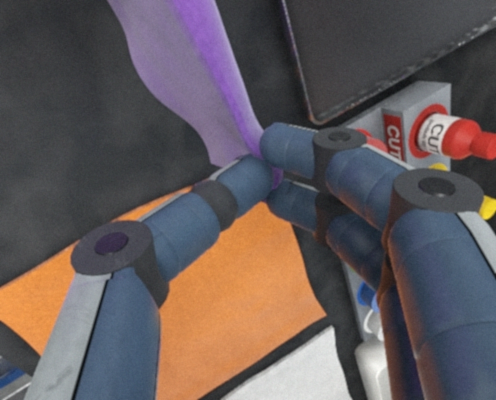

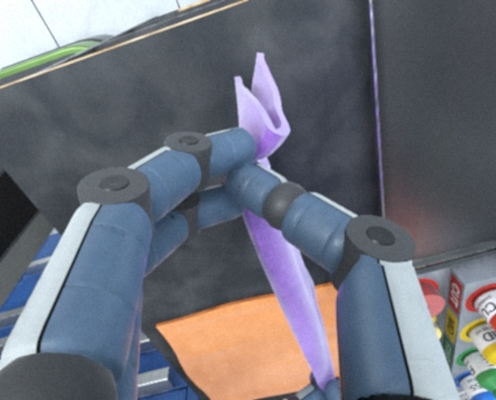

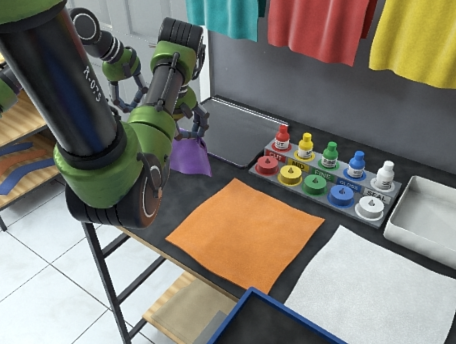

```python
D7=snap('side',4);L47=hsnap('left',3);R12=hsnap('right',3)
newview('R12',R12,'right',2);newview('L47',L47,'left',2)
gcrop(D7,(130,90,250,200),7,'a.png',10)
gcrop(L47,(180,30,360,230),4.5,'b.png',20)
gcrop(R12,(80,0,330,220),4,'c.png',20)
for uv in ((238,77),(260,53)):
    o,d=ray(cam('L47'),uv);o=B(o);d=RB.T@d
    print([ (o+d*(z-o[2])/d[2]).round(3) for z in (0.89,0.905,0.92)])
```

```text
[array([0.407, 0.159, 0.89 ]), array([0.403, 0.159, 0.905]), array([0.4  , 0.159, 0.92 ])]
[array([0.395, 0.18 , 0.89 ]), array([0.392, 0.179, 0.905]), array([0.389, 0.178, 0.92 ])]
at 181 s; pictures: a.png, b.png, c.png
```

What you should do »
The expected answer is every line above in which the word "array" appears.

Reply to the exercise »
[array([0.407, 0.159, 0.89 ]), array([0.403, 0.159, 0.905]), array([0.4  , 0.159, 0.92 ])]
[array([0.395, 0.18 , 0.89 ]), array([0.392, 0.179, 0.905]), array([0.389, 0.178, 0.92 ])]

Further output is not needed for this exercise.